Following her appointment as SBA chief, Mr. Murphy threw a bouquet
in her direction. Mrs. McMahon, said the progressive Congressman, is “a talented
and experienced businessperson” and a “fierce fighter.” Mr. Blumenthal was also
complimentary, calling Mrs. McMahon "a person of serious accomplishment
and ability."
And then he wandered into an old smoldering fire pit. Mrs.
McMahon, said Mr. Blumenthal, “can help create jobs by helping small
businesses, as long as she is not hamstrung by the dangerous economic policies
espoused by other Trump-nominated cabinet officials. The Trump administration
needs a sane and stable source of economic leadership. Small businesses are among
our most important job creators, and they need support.”
Small businesses in his own state, caught in the toils of both
state and federal regulations and burdensome taxes, recoiled with horror during
a 2010 Blumenthal-McMahon Senate race when Mrs. McMahon, a talented and experiences
business woman, politely turned to Mr. Blumenthal and asked him how jobs are
created.
Mr. Blumenthal proceeded to rattle off at great length his crony
capitalist talking points, prominent among them that governmental intervention –
i.e. the picking and choosing of winners and losers in what remains of the U.S.

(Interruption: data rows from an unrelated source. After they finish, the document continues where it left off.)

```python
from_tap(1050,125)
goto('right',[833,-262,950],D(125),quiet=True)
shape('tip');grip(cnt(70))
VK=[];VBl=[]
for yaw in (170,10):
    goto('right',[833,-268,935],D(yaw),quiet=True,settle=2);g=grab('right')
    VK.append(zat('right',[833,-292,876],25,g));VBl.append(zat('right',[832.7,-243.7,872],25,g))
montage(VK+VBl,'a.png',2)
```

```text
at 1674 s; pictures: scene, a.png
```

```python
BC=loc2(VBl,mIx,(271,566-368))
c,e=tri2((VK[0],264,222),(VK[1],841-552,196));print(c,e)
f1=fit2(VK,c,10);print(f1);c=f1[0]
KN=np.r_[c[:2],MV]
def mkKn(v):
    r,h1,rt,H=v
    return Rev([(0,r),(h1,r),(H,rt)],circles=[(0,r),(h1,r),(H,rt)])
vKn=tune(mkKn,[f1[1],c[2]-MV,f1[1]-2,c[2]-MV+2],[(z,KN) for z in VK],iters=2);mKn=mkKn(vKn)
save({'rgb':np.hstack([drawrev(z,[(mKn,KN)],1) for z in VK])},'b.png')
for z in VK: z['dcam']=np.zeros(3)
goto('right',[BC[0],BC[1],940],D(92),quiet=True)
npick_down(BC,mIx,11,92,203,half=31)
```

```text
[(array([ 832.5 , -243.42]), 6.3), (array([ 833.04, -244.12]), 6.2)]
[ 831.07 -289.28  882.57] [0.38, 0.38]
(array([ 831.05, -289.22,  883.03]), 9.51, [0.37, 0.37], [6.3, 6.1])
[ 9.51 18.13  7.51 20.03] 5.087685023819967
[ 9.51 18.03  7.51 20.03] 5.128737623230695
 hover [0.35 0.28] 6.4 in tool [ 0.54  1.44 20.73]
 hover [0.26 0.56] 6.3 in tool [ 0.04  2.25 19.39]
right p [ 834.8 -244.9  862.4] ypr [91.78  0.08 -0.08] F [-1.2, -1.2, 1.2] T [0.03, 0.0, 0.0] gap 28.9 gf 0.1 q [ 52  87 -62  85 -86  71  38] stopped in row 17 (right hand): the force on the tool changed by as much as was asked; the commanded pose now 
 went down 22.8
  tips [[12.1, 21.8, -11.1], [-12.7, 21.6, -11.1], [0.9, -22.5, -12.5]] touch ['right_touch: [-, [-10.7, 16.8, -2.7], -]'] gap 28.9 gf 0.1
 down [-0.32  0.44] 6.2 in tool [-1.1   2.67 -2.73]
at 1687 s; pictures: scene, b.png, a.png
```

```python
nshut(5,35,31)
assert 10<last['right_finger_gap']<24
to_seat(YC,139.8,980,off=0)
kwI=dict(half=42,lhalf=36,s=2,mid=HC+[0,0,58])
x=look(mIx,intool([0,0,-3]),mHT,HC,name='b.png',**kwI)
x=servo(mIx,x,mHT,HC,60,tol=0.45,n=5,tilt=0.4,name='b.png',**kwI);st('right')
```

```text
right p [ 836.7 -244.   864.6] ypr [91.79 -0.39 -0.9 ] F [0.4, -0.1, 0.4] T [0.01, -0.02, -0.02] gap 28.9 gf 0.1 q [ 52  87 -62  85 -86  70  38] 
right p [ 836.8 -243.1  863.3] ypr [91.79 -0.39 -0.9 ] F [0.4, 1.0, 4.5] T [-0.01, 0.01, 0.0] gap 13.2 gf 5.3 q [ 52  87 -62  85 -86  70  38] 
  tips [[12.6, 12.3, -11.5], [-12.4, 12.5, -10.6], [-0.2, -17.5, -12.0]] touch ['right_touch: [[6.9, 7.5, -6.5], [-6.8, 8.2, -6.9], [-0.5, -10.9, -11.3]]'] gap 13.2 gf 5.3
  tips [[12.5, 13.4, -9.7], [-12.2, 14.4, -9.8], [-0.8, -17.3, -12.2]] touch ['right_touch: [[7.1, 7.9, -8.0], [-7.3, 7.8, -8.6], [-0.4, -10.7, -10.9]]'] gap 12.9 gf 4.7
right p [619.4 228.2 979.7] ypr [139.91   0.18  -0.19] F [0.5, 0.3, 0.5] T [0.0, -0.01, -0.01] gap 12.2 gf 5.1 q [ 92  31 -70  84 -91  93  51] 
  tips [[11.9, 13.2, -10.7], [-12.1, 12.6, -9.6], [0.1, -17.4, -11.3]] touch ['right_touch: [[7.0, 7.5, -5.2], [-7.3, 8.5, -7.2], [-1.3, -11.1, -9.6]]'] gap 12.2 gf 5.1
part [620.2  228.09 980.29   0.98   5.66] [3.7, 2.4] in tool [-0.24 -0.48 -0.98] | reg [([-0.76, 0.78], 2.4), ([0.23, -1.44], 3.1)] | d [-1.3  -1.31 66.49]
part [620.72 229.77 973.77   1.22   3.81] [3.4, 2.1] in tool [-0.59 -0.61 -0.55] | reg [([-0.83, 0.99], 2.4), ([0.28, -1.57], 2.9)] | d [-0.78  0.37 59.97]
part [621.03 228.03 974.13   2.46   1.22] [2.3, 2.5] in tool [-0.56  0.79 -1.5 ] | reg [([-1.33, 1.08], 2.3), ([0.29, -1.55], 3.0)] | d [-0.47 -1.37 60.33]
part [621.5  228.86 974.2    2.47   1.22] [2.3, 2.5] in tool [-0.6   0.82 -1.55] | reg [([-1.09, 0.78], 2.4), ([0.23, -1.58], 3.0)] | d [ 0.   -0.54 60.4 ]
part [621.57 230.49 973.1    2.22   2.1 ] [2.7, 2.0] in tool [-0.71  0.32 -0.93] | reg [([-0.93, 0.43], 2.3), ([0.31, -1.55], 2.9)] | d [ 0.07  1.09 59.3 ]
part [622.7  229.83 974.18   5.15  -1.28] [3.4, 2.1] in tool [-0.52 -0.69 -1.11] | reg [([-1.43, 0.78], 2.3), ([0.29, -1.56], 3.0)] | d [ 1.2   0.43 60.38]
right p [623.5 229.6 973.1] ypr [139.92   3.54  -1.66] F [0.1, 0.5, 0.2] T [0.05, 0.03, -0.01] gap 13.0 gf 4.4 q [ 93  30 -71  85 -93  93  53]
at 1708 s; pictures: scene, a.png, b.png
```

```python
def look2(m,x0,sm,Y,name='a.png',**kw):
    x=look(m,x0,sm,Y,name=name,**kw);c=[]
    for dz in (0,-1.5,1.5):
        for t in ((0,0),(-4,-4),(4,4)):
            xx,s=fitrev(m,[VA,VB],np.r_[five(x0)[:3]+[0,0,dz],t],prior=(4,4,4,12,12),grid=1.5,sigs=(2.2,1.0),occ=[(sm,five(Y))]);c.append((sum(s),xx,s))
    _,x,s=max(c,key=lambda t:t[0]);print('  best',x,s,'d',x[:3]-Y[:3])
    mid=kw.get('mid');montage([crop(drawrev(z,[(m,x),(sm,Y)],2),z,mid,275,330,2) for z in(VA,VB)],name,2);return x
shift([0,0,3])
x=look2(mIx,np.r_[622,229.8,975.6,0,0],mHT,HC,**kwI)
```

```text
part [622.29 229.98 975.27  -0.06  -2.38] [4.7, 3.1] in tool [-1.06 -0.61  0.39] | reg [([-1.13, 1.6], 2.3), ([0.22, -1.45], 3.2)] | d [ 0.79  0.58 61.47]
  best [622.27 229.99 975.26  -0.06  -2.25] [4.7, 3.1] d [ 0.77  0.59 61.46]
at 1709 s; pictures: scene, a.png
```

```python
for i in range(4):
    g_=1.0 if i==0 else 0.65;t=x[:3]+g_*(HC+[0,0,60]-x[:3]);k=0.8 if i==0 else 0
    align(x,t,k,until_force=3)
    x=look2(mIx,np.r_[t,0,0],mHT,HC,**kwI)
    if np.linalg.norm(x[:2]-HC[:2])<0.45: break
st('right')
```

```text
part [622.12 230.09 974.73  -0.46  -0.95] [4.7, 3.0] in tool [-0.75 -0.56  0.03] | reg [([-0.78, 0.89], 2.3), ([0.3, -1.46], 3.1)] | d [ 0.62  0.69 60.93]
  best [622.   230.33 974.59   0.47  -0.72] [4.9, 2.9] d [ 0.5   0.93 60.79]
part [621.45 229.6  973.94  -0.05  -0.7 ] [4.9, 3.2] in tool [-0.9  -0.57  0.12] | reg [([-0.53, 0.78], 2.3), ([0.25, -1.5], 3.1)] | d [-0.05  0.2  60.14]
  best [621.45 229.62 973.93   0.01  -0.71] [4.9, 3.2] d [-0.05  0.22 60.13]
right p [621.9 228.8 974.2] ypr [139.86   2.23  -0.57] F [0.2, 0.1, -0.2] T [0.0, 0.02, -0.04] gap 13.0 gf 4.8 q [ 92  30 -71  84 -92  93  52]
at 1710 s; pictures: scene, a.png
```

free market system -- is indispensable in the creation of jobs: “…we can and
should create more of them [jobs] by creative policy, and that’s the kind of
approach I want to bring to Washington.” Never fearful of patting himself on
the back, Mr. Blumenthal explained that as Attorney General he had “stood up
for jobs when that company [Pratt&Whitney} wanted to ship them out of state
and overseas… I want programs that provide more capital for small businesses, tax
policies that promote creating jobs, stronger intervention by government to
make sure that we use the ‘made in America’ policy and ‘but America’ policy to
take jobs here, rather than buying products that are manufactured overseas…”
Mrs. McMahon patiently explained how a job is created: “Government,
government, government – government does not create jobs. It’s very simple how
you create jobs. An entrepreneur takes a risk; he or she believes that he
creates a good or service that is sold for more than it costs to make it. If an
entrepreneur thinks he can do that, he creates a job.”
Mr. Blumenthal is in the habit of escaping such campaign
potholes by dodging debates. In his debate with Mrs. McMahon, he wrecked his
axel, not that anyone noticed. High taxes that crush the entrepreneurial spirit,
and burdensome regulations that increase the costs of goods and services, may
be good for political demagogues, but they are bad for job seekers, especially in
urban areas blighted by social decomposition and soothing progressive demagoguery.